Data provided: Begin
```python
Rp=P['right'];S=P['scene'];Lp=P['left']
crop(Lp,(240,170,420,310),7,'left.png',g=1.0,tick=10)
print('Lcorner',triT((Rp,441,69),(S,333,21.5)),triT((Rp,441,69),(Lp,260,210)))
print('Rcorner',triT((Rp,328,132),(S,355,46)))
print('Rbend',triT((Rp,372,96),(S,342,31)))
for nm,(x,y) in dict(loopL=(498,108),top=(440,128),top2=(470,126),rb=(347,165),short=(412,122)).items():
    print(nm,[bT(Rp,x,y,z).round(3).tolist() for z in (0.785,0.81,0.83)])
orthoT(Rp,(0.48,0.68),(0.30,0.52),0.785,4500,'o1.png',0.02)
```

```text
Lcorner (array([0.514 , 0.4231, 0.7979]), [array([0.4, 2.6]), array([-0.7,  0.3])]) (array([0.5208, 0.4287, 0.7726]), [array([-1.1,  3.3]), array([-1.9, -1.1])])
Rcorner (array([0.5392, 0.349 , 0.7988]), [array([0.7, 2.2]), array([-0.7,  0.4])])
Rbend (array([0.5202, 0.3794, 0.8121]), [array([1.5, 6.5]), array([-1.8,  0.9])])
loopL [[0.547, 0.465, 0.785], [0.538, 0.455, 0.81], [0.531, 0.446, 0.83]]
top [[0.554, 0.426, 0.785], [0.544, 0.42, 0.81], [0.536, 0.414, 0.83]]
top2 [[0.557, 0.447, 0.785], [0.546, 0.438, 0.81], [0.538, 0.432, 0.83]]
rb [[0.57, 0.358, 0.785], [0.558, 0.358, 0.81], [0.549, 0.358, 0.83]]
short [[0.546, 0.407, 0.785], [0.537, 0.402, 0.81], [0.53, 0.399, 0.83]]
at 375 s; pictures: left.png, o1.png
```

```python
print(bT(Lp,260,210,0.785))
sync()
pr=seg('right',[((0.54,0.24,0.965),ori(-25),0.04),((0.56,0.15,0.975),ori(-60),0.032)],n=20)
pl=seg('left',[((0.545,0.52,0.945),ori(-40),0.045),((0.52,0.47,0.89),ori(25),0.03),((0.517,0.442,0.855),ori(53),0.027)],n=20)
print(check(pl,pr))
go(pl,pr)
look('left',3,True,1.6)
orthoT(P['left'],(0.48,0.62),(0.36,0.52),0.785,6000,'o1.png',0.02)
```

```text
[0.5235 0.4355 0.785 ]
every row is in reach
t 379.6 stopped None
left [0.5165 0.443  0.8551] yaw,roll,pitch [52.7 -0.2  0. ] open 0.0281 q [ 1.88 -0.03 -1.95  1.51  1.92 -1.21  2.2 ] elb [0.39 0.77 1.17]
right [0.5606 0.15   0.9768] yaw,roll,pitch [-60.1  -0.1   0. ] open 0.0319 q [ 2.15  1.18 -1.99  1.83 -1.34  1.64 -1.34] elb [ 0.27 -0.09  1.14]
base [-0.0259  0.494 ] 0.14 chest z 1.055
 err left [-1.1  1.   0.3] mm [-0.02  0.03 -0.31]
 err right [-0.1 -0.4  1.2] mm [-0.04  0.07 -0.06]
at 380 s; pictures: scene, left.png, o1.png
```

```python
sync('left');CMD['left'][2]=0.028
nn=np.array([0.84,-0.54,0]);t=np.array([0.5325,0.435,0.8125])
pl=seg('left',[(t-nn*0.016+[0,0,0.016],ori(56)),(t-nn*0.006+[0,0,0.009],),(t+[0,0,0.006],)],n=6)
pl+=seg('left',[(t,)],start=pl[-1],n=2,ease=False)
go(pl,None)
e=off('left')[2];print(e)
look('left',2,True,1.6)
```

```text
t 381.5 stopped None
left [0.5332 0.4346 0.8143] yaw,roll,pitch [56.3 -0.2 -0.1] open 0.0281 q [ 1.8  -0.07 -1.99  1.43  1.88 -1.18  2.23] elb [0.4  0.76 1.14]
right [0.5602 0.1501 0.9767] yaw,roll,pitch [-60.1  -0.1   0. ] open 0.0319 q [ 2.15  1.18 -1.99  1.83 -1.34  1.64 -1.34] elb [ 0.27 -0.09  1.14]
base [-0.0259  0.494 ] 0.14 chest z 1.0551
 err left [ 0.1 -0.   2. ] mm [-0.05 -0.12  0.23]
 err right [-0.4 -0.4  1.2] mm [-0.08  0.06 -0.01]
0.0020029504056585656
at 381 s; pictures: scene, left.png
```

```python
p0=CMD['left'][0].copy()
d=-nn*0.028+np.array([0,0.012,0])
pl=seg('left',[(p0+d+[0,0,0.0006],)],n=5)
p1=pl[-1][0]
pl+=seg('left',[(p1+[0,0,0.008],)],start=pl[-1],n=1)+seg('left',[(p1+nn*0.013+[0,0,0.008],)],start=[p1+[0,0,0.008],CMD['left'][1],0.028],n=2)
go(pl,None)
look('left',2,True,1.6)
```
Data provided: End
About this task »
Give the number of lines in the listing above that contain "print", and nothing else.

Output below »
7